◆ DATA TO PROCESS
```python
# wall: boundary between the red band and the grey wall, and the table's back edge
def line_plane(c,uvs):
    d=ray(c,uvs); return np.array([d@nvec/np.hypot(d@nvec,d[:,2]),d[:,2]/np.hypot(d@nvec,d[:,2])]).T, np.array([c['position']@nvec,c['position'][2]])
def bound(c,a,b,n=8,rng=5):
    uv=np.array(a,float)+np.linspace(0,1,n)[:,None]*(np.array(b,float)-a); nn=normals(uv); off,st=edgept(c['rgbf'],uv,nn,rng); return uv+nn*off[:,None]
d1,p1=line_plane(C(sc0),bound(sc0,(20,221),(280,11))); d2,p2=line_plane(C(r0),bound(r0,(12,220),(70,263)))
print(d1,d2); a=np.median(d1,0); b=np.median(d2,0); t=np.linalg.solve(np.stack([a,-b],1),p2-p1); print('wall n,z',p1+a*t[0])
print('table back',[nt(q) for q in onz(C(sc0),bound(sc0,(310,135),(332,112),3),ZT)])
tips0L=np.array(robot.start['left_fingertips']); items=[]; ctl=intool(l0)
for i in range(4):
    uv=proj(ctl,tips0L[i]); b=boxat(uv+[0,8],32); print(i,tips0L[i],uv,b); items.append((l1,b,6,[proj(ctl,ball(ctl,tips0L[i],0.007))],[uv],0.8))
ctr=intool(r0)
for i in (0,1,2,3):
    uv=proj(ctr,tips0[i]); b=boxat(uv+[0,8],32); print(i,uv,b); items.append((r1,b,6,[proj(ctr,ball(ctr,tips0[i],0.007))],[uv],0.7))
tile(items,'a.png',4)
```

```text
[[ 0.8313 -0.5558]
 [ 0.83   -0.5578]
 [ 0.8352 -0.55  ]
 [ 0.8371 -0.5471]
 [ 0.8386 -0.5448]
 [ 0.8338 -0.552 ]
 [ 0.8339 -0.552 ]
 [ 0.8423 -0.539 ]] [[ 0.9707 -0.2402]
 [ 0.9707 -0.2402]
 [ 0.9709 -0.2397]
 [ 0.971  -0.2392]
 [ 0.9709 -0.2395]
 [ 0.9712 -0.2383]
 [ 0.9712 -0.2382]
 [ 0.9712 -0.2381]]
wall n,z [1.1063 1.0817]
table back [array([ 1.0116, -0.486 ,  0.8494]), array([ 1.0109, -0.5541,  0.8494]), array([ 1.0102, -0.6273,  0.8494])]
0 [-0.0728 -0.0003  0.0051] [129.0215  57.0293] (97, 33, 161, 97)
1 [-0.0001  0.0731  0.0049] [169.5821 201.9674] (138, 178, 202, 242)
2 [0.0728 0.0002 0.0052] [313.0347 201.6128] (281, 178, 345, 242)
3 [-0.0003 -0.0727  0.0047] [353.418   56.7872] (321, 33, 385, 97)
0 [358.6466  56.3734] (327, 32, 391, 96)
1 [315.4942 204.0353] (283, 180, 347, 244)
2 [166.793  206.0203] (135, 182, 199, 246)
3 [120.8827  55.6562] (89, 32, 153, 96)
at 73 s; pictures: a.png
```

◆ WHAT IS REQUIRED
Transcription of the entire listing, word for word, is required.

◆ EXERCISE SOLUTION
```python
# wall: boundary between the red band and the grey wall, and the table's back edge
def line_plane(c,uvs):
    d=ray(c,uvs); return np.array([d@nvec/np.hypot(d@nvec,d[:,2]),d[:,2]/np.hypot(d@nvec,d[:,2])]).T, np.array([c['position']@nvec,c['position'][2]])
def bound(c,a,b,n=8,rng=5):
    uv=np.array(a,float)+np.linspace(0,1,n)[:,None]*(np.array(b,float)-a); nn=normals(uv); off,st=edgept(c['rgbf'],uv,nn,rng); return uv+nn*off[:,None]
d1,p1=line_plane(C(sc0),bound(sc0,(20,221),(280,11))); d2,p2=line_plane(C(r0),bound(r0,(12,220),(70,263)))
print(d1,d2); a=np.median(d1,0); b=np.median(d2,0); t=np.linalg.solve(np.stack([a,-b],1),p2-p1); print('wall n,z',p1+a*t[0])
print('table back',[nt(q) for q in onz(C(sc0),bound(sc0,(310,135),(332,112),3),ZT)])
tips0L=np.array(robot.start['left_fingertips']); items=[]; ctl=intool(l0)
for i in range(4):
    uv=proj(ctl,tips0L[i]); b=boxat(uv+[0,8],32); print(i,tips0L[i],uv,b); items.append((l1,b,6,[proj(ctl,ball(ctl,tips0L[i],0.007))],[uv],0.8))
ctr=intool(r0)
for i in (0,1,2,3):
    uv=proj(ctr,tips0[i]); b=boxat(uv+[0,8],32); print(i,uv,b); items.append((r1,b,6,[proj(ctr,ball(ctr,tips0[i],0.007))],[uv],0.7))
tile(items,'a.png',4)
```

```text
[[ 0.8313 -0.5558]
 [ 0.83   -0.5578]
 [ 0.8352 -0.55  ]
 [ 0.8371 -0.5471]
 [ 0.8386 -0.5448]
 [ 0.8338 -0.552 ]
 [ 0.8339 -0.552 ]
 [ 0.8423 -0.539 ]] [[ 0.9707 -0.2402]
 [ 0.9707 -0.2402]
 [ 0.9709 -0.2397]
 [ 0.971  -0.2392]
 [ 0.9709 -0.2395]
 [ 0.9712 -0.2383]
 [ 0.9712 -0.2382]
 [ 0.9712 -0.2381]]
wall n,z [1.1063 1.0817]
table back [array([ 1.0116, -0.486 ,  0.8494]), array([ 1.0109, -0.5541,  0.8494]), array([ 1.0102, -0.6273,  0.8494])]
0 [-0.0728 -0.0003  0.0051] [129.0215  57.0293] (97, 33, 161, 97)
1 [-0.0001  0.0731  0.0049] [169.5821 201.9674] (138, 178, 202, 242)
2 [0.0728 0.0002 0.0052] [313.0347 201.6128] (281, 178, 345, 242)
3 [-0.0003 -0.0727  0.0047] [353.418   56.7872] (321, 33, 385, 97)
0 [358.6466  56.3734] (327, 32, 391, 96)
1 [315.4942 204.0353] (283, 180, 347, 244)
2 [166.793  206.0203] (135, 182, 199, 246)
3 [120.8827  55.6562] (89, 32, 153, 96)
at 73 s; pictures: a.png
```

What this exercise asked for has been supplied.